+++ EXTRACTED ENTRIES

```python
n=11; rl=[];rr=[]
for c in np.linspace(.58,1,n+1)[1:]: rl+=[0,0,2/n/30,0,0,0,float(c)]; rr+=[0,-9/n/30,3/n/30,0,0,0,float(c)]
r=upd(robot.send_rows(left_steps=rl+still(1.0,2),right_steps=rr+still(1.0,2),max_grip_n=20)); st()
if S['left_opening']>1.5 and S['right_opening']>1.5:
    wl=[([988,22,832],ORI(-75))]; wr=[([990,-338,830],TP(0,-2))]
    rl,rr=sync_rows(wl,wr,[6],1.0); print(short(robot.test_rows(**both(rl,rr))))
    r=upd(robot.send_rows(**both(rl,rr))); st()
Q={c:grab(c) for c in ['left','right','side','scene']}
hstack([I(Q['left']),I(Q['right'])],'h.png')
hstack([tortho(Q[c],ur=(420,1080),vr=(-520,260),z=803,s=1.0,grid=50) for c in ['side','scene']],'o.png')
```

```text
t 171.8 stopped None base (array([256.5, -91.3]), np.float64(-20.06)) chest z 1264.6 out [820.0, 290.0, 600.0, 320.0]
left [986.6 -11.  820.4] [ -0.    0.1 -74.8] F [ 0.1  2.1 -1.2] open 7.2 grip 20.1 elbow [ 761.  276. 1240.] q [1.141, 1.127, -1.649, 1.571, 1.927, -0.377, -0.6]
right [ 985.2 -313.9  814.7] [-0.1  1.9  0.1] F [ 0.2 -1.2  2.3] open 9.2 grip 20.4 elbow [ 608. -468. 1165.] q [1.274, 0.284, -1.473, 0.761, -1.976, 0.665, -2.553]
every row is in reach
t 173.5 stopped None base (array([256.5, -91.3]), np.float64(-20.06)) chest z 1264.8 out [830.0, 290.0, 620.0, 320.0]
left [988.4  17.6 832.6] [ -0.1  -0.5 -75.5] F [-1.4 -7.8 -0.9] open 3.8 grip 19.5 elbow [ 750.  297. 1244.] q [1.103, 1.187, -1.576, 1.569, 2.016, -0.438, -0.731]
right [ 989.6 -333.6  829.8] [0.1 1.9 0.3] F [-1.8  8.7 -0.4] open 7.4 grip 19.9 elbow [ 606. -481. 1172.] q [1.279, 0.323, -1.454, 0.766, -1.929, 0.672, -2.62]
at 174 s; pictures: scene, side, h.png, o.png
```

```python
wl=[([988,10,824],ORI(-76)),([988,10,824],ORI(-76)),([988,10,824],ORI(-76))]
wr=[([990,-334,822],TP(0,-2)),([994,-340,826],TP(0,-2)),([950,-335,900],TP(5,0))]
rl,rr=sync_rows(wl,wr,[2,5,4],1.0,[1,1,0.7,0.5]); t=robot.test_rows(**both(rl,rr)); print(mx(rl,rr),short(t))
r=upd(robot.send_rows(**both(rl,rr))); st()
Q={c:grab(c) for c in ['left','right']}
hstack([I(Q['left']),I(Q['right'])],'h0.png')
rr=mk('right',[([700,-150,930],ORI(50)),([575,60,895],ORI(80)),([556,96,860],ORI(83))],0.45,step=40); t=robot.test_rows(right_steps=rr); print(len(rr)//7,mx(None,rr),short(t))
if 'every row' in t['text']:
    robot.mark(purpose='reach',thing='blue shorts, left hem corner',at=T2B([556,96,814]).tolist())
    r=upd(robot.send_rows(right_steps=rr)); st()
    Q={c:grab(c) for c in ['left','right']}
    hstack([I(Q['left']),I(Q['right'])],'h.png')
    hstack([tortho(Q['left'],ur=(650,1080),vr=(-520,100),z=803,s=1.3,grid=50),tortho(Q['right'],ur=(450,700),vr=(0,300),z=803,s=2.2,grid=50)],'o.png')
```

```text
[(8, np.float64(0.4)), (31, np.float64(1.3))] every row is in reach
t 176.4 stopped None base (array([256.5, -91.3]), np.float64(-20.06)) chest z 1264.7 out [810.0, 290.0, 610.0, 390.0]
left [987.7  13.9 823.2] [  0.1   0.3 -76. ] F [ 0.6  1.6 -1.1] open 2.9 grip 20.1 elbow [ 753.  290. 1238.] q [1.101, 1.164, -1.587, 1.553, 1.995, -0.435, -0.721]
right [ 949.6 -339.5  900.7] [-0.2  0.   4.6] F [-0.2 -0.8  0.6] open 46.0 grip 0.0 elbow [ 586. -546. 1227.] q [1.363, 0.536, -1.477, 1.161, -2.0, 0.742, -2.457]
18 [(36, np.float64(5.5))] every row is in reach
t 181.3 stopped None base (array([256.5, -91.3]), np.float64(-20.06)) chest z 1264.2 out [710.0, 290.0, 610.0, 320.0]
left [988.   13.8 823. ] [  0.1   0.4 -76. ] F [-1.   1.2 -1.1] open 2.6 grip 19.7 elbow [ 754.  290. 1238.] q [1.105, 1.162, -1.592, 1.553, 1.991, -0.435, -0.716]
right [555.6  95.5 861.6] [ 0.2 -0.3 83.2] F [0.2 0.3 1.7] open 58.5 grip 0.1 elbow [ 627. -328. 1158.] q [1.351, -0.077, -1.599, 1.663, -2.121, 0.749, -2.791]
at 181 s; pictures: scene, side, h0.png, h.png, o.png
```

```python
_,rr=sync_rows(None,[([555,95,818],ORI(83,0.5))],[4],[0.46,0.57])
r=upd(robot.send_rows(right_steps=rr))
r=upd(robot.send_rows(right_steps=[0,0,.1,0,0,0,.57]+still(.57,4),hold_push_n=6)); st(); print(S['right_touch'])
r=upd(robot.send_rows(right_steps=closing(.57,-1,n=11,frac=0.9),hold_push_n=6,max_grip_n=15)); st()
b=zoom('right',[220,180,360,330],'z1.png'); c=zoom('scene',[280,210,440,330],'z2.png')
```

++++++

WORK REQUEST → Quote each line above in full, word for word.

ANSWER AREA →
```python
n=11; rl=[];rr=[]
for c in np.linspace(.58,1,n+1)[1:]: rl+=[0,0,2/n/30,0,0,0,float(c)]; rr+=[0,-9/n/30,3/n/30,0,0,0,float(c)]
r=upd(robot.send_rows(left_steps=rl+still(1.0,2),right_steps=rr+still(1.0,2),max_grip_n=20)); st()
if S['left_opening']>1.5 and S['right_opening']>1.5:
    wl=[([988,22,832],ORI(-75))]; wr=[([990,-338,830],TP(0,-2))]
    rl,rr=sync_rows(wl,wr,[6],1.0); print(short(robot.test_rows(**both(rl,rr))))
    r=upd(robot.send_rows(**both(rl,rr))); st()
Q={c:grab(c) for c in ['left','right','side','scene']}
hstack([I(Q['left']),I(Q['right'])],'h.png')
hstack([tortho(Q[c],ur=(420,1080),vr=(-520,260),z=803,s=1.0,grid=50) for c in ['side','scene']],'o.png')
```

```text
t 171.8 stopped None base (array([256.5, -91.3]), np.float64(-20.06)) chest z 1264.6 out [820.0, 290.0, 600.0, 320.0]
left [986.6 -11.  820.4] [ -0.    0.1 -74.8] F [ 0.1  2.1 -1.2] open 7.2 grip 20.1 elbow [ 761.  276. 1240.] q [1.141, 1.127, -1.649, 1.571, 1.927, -0.377, -0.6]
right [ 985.2 -313.9  814.7] [-0.1  1.9  0.1] F [ 0.2 -1.2  2.3] open 9.2 grip 20.4 elbow [ 608. -468. 1165.] q [1.274, 0.284, -1.473, 0.761, -1.976, 0.665, -2.553]
every row is in reach
t 173.5 stopped None base (array([256.5, -91.3]), np.float64(-20.06)) chest z 1264.8 out [830.0, 290.0, 620.0, 320.0]
left [988.4  17.6 832.6] [ -0.1  -0.5 -75.5] F [-1.4 -7.8 -0.9] open 3.8 grip 19.5 elbow [ 750.  297. 1244.] q [1.103, 1.187, -1.576, 1.569, 2.016, -0.438, -0.731]
right [ 989.6 -333.6  829.8] [0.1 1.9 0.3] F [-1.8  8.7 -0.4] open 7.4 grip 19.9 elbow [ 606. -481. 1172.] q [1.279, 0.323, -1.454, 0.766, -1.929, 0.672, -2.62]
at 174 s; pictures: scene, side, h.png, o.png
```

```python
wl=[([988,10,824],ORI(-76)),([988,10,824],ORI(-76)),([988,10,824],ORI(-76))]
wr=[([990,-334,822],TP(0,-2)),([994,-340,826],TP(0,-2)),([950,-335,900],TP(5,0))]
rl,rr=sync_rows(wl,wr,[2,5,4],1.0,[1,1,0.7,0.5]); t=robot.test_rows(**both(rl,rr)); print(mx(rl,rr),short(t))
r=upd(robot.send_rows(**both(rl,rr))); st()
Q={c:grab(c) for c in ['left','right']}
hstack([I(Q['left']),I(Q['right'])],'h0.png')
rr=mk('right',[([700,-150,930],ORI(50)),([575,60,895],ORI(80)),([556,96,860],ORI(83))],0.45,step=40); t=robot.test_rows(right_steps=rr); print(len(rr)//7,mx(None,rr),short(t))
if 'every row' in t['text']:
    robot.mark(purpose='reach',thing='blue shorts, left hem corner',at=T2B([556,96,814]).tolist())
    r=upd(robot.send_rows(right_steps=rr)); st()
    Q={c:grab(c) for c in ['left','right']}
    hstack([I(Q['left']),I(Q['right'])],'h.png')
    hstack([tortho(Q['left'],ur=(650,1080),vr=(-520,100),z=803,s=1.3,grid=50),tortho(Q['right'],ur=(450,700),vr=(0,300),z=803,s=2.2,grid=50)],'o.png')
```

```text
[(8, np.float64(0.4)), (31, np.float64(1.3))] every row is in reach
t 176.4 stopped None base (array([256.5, -91.3]), np.float64(-20.06)) chest z 1264.7 out [810.0, 290.0, 610.0, 390.0]
left [987.7  13.9 823.2] [  0.1   0.3 -76. ] F [ 0.6  1.6 -1.1] open 2.9 grip 20.1 elbow [ 753.  290. 1238.] q [1.101, 1.164, -1.587, 1.553, 1.995, -0.435, -0.721]
right [ 949.6 -339.5  900.7] [-0.2  0.   4.6] F [-0.2 -0.8  0.6] open 46.0 grip 0.0 elbow [ 586. -546. 1227.] q [1.363, 0.536, -1.477, 1.161, -2.0, 0.742, -2.457]
18 [(36, np.float64(5.5))] every row is in reach
t 181.3 stopped None base (array([256.5, -91.3]), np.float64(-20.06)) chest z 1264.2 out [710.0, 290.0, 610.0, 320.0]
left [988.   13.8 823. ] [  0.1   0.4 -76. ] F [-1.   1.2 -1.1] open 2.6 grip 19.7 elbow [ 754.  290. 1238.] q [1.105, 1.162, -1.592, 1.553, 1.991, -0.435, -0.716]
right [555.6  95.5 861.6] [ 0.2 -0.3 83.2] F [0.2 0.3 1.7] open 58.5 grip 0.1 elbow [ 627. -328. 1158.] q [1.351, -0.077, -1.599, 1.663, -2.121, 0.749, -2.791]
at 181 s; pictures: scene, side, h0.png, h.png, o.png
```

```python
_,rr=sync_rows(None,[([555,95,818],ORI(83,0.5))],[4],[0.46,0.57])
r=upd(robot.send_rows(right_steps=rr))
r=upd(robot.send_rows(right_steps=[0,0,.1,0,0,0,.57]+still(.57,4),hold_push_n=6)); st(); print(S['right_touch'])
r=upd(robot.send_rows(right_steps=closing(.57,-1,n=11,frac=0.9),hold_push_n=6,max_grip_n=15)); st()
b=zoom('right',[220,180,360,330],'z1.png'); c=zoom('scene',[280,210,440,330],'z2.png')
```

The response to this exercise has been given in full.